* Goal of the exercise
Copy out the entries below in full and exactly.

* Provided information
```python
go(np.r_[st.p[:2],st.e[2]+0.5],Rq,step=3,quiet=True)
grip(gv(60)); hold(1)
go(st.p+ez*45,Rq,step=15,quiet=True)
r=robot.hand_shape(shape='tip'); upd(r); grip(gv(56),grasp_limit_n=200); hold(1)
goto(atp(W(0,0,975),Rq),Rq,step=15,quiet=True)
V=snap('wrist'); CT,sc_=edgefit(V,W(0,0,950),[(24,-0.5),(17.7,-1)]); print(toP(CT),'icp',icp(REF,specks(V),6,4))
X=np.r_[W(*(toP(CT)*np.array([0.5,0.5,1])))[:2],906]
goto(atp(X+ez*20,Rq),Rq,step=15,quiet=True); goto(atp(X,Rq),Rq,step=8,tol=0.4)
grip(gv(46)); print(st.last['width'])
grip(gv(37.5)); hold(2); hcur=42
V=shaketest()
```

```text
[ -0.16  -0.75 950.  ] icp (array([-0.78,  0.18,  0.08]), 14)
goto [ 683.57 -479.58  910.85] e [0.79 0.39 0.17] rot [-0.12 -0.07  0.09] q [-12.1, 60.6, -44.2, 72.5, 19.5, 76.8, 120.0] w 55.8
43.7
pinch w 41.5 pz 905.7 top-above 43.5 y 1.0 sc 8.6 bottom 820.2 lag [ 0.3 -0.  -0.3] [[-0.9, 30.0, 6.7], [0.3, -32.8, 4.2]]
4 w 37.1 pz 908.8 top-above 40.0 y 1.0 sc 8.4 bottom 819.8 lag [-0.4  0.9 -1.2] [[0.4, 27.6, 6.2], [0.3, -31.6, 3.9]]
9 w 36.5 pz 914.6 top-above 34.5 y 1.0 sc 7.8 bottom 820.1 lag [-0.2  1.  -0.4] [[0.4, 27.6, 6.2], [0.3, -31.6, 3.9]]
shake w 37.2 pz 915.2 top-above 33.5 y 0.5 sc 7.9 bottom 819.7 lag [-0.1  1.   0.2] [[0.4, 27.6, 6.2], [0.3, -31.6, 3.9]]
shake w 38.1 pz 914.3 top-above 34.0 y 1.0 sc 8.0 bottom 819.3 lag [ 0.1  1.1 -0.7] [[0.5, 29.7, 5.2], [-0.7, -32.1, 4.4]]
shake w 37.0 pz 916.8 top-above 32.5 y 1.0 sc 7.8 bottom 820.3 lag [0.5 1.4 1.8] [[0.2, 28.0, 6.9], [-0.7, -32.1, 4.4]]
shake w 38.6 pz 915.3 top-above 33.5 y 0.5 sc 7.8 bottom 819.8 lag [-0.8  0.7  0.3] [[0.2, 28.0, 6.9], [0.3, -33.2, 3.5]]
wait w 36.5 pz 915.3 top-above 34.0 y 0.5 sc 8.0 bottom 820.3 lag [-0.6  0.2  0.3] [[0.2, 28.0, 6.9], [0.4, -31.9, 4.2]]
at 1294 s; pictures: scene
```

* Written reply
```python
go(np.r_[st.p[:2],st.e[2]+0.5],Rq,step=3,quiet=True)
grip(gv(60)); hold(1)
go(st.p+ez*45,Rq,step=15,quiet=True)
r=robot.hand_shape(shape='tip'); upd(r); grip(gv(56),grasp_limit_n=200); hold(1)
goto(atp(W(0,0,975),Rq),Rq,step=15,quiet=True)
V=snap('wrist'); CT,sc_=edgefit(V,W(0,0,950),[(24,-0.5),(17.7,-1)]); print(toP(CT),'icp',icp(REF,specks(V),6,4))
X=np.r_[W(*(toP(CT)*np.array([0.5,0.5,1])))[:2],906]
goto(atp(X+ez*20,Rq),Rq,step=15,quiet=True); goto(atp(X,Rq),Rq,step=8,tol=0.4)
grip(gv(46)); print(st.last['width'])
grip(gv(37.5)); hold(2); hcur=42
V=shaketest()
```

```text
[ -0.16  -0.75 950.  ] icp (array([-0.78,  0.18,  0.08]), 14)
goto [ 683.57 -479.58  910.85] e [0.79 0.39 0.17] rot [-0.12 -0.07  0.09] q [-12.1, 60.6, -44.2, 72.5, 19.5, 76.8, 120.0] w 55.8
43.7
pinch w 41.5 pz 905.7 top-above 43.5 y 1.0 sc 8.6 bottom 820.2 lag [ 0.3 -0.  -0.3] [[-0.9, 30.0, 6.7], [0.3, -32.8, 4.2]]
4 w 37.1 pz 908.8 top-above 40.0 y 1.0 sc 8.4 bottom 819.8 lag [-0.4  0.9 -1.2] [[0.4, 27.6, 6.2], [0.3, -31.6, 3.9]]
9 w 36.5 pz 914.6 top-above 34.5 y 1.0 sc 7.8 bottom 820.1 lag [-0.2  1.  -0.4] [[0.4, 27.6, 6.2], [0.3, -31.6, 3.9]]
shake w 37.2 pz 915.2 top-above 33.5 y 0.5 sc 7.9 bottom 819.7 lag [-0.1  1.   0.2] [[0.4, 27.6, 6.2], [0.3, -31.6, 3.9]]
shake w 38.1 pz 914.3 top-above 34.0 y 1.0 sc 8.0 bottom 819.3 lag [ 0.1  1.1 -0.7] [[0.5, 29.7, 5.2], [-0.7, -32.1, 4.4]]
shake w 37.0 pz 916.8 top-above 32.5 y 1.0 sc 7.8 bottom 820.3 lag [0.5 1.4 1.8] [[0.2, 28.0, 6.9], [-0.7, -32.1, 4.4]]
shake w 38.6 pz 915.3 top-above 33.5 y 0.5 sc 7.8 bottom 819.8 lag [-0.8  0.7  0.3] [[0.2, 28.0, 6.9], [0.3, -33.2, 3.5]]
wait w 36.5 pz 915.3 top-above 34.0 y 0.5 sc 8.0 bottom 820.3 lag [-0.6  0.2  0.3] [[0.2, 28.0, 6.9], [0.4, -31.9, 4.2]]
at 1294 s; pictures: scene
```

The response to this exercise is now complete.